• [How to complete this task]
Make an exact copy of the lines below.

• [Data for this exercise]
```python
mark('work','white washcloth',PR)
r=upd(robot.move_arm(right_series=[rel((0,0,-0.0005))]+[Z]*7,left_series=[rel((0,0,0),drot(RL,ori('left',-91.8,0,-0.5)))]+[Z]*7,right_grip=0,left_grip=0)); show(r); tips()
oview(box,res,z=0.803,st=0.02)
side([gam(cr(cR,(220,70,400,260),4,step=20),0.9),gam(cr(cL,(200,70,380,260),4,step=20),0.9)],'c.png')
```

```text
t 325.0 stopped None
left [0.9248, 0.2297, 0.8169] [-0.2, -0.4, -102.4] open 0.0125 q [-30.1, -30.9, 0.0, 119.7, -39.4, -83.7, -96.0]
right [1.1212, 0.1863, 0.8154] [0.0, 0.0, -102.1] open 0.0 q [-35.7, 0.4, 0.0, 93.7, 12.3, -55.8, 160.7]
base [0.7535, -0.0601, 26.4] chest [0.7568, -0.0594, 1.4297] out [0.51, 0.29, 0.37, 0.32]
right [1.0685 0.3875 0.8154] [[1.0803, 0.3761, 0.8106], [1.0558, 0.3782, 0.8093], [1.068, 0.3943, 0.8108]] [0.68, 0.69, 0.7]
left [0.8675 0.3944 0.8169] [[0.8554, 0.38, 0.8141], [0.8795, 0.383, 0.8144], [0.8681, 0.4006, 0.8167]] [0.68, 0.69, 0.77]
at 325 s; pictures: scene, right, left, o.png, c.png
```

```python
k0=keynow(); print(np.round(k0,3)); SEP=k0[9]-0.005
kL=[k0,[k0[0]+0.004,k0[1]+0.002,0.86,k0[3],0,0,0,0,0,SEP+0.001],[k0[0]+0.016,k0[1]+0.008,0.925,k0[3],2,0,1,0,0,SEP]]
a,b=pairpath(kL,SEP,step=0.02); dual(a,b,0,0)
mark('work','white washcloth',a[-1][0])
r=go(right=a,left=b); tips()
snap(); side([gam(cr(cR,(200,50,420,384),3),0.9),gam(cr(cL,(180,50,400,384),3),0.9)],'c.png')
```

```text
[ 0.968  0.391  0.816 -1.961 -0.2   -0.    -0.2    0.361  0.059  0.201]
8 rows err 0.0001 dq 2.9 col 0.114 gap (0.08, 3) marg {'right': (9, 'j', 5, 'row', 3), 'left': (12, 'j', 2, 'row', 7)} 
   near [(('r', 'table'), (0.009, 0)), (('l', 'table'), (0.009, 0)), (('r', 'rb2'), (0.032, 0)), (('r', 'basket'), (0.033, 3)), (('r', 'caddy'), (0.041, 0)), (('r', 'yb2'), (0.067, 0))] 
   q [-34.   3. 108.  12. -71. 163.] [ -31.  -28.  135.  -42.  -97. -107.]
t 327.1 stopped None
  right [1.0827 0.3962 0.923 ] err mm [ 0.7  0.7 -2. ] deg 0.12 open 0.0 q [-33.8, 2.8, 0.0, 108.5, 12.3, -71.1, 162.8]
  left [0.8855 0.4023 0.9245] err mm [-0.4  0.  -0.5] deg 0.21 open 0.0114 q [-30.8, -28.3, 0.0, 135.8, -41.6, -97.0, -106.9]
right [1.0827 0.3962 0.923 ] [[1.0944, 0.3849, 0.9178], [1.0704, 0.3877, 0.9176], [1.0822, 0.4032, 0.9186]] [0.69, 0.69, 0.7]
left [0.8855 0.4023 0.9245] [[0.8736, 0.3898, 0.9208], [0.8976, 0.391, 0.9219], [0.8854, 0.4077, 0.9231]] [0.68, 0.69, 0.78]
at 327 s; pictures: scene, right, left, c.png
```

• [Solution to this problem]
```python
mark('work','white washcloth',PR)
r=upd(robot.move_arm(right_series=[rel((0,0,-0.0005))]+[Z]*7,left_series=[rel((0,0,0),drot(RL,ori('left',-91.8,0,-0.5)))]+[Z]*7,right_grip=0,left_grip=0)); show(r); tips()
oview(box,res,z=0.803,st=0.02)
side([gam(cr(cR,(220,70,400,260),4,step=20),0.9),gam(cr(cL,(200,70,380,260),4,step=20),0.9)],'c.png')
```

```text
t 325.0 stopped None
left [0.9248, 0.2297, 0.8169] [-0.2, -0.4, -102.4] open 0.0125 q [-30.1, -30.9, 0.0, 119.7, -39.4, -83.7, -96.0]
right [1.1212, 0.1863, 0.8154] [0.0, 0.0, -102.1] open 0.0 q [-35.7, 0.4, 0.0, 93.7, 12.3, -55.8, 160.7]
base [0.7535, -0.0601, 26.4] chest [0.7568, -0.0594, 1.4297] out [0.51, 0.29, 0.37, 0.32]
right [1.0685 0.3875 0.8154] [[1.0803, 0.3761, 0.8106], [1.0558, 0.3782, 0.8093], [1.068, 0.3943, 0.8108]] [0.68, 0.69, 0.7]
left [0.8675 0.3944 0.8169] [[0.8554, 0.38, 0.8141], [0.8795, 0.383, 0.8144], [0.8681, 0.4006, 0.8167]] [0.68, 0.69, 0.77]
at 325 s; pictures: scene, right, left, o.png, c.png
```

```python
k0=keynow(); print(np.round(k0,3)); SEP=k0[9]-0.005
kL=[k0,[k0[0]+0.004,k0[1]+0.002,0.86,k0[3],0,0,0,0,0,SEP+0.001],[k0[0]+0.016,k0[1]+0.008,0.925,k0[3],2,0,1,0,0,SEP]]
a,b=pairpath(kL,SEP,step=0.02); dual(a,b,0,0)
mark('work','white washcloth',a[-1][0])
r=go(right=a,left=b); tips()
snap(); side([gam(cr(cR,(200,50,420,384),3),0.9),gam(cr(cL,(180,50,400,384),3),0.9)],'c.png')
```

```text
[ 0.968  0.391  0.816 -1.961 -0.2   -0.    -0.2    0.361  0.059  0.201]
8 rows err 0.0001 dq 2.9 col 0.114 gap (0.08, 3) marg {'right': (9, 'j', 5, 'row', 3), 'left': (12, 'j', 2, 'row', 7)} 
   near [(('r', 'table'), (0.009, 0)), (('l', 'table'), (0.009, 0)), (('r', 'rb2'), (0.032, 0)), (('r', 'basket'), (0.033, 3)), (('r', 'caddy'), (0.041, 0)), (('r', 'yb2'), (0.067, 0))] 
   q [-34.   3. 108.  12. -71. 163.] [ -31.  -28.  135.  -42.  -97. -107.]
t 327.1 stopped None
  right [1.0827 0.3962 0.923 ] err mm [ 0.7  0.7 -2. ] deg 0.12 open 0.0 q [-33.8, 2.8, 0.0, 108.5, 12.3, -71.1, 162.8]
  left [0.8855 0.4023 0.9245] err mm [-0.4  0.  -0.5] deg 0.21 open 0.0114 q [-30.8, -28.3, 0.0, 135.8, -41.6, -97.0, -106.9]
right [1.0827 0.3962 0.923 ] [[1.0944, 0.3849, 0.9178], [1.0704, 0.3877, 0.9176], [1.0822, 0.4032, 0.9186]] [0.69, 0.69, 0.7]
left [0.8855 0.4023 0.9245] [[0.8736, 0.3898, 0.9208], [0.8976, 0.391, 0.9219], [0.8854, 0.4077, 0.9231]] [0.68, 0.69, 0.78]
at 327 s; pictures: scene, right, left, c.png
```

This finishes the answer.